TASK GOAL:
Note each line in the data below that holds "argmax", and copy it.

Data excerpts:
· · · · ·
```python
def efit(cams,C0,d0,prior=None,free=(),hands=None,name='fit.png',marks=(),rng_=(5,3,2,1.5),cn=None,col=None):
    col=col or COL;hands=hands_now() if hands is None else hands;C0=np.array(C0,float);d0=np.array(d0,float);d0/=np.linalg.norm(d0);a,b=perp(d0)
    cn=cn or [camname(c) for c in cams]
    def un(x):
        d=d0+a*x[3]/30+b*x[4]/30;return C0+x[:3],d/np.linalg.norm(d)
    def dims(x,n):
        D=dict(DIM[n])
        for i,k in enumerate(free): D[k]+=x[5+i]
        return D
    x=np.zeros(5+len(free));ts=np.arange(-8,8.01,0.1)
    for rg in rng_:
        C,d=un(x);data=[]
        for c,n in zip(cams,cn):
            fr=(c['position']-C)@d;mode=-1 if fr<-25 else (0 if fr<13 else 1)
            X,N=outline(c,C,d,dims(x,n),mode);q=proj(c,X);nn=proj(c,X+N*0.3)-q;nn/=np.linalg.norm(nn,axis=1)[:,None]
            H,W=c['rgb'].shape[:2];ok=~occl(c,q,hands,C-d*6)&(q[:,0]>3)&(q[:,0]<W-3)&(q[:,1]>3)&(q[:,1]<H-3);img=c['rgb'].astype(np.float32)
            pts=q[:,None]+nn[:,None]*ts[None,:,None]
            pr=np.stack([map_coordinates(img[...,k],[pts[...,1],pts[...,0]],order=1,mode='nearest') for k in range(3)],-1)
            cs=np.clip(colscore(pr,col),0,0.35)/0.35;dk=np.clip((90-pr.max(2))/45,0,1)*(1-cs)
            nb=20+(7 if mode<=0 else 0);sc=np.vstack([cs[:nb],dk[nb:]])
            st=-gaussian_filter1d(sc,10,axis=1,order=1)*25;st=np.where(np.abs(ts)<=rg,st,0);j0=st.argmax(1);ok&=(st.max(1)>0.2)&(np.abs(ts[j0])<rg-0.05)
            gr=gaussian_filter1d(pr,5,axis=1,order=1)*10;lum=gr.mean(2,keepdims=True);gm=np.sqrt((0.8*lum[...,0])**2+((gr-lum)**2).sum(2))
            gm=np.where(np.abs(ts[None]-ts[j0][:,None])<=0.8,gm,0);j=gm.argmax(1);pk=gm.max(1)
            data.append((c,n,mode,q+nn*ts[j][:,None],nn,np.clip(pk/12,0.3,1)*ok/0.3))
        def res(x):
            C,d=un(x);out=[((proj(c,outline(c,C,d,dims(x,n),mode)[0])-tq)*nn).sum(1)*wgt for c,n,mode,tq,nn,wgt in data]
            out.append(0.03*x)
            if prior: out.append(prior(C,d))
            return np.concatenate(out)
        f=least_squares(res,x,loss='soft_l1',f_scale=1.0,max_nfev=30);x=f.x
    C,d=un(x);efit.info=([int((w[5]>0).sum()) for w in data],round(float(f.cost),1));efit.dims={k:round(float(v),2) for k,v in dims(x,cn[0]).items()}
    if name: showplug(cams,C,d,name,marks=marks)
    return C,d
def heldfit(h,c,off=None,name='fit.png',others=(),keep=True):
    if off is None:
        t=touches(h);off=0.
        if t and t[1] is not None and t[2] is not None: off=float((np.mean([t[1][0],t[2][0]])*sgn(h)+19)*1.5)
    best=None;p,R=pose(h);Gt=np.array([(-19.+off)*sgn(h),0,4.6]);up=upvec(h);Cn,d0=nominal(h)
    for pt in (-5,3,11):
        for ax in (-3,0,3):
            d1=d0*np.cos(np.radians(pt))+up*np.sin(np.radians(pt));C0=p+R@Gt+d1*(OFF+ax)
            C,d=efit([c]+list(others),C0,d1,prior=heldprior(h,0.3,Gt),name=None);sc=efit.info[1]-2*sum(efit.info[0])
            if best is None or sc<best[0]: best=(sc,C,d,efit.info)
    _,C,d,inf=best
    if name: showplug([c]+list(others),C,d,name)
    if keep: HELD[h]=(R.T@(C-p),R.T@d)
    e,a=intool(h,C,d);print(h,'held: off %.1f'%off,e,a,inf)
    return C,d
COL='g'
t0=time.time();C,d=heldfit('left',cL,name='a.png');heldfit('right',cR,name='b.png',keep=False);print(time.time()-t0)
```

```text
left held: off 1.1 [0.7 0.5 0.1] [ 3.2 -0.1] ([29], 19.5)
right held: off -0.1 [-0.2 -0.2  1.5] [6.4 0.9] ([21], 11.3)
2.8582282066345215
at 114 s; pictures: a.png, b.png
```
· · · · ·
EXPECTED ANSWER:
            st=-gaussian_filter1d(sc,10,axis=1,order=1)*25;st=np.where(np.abs(ts)<=rg,st,0);j0=st.argmax(1);ok&=(st.max(1)>0.2)&(np.abs(ts[j0])<rg-0.05)
            gm=np.where(np.abs(ts[None]-ts[j0][:,None])<=0.8,gm,0);j=gm.argmax(1);pk=gm.max(1)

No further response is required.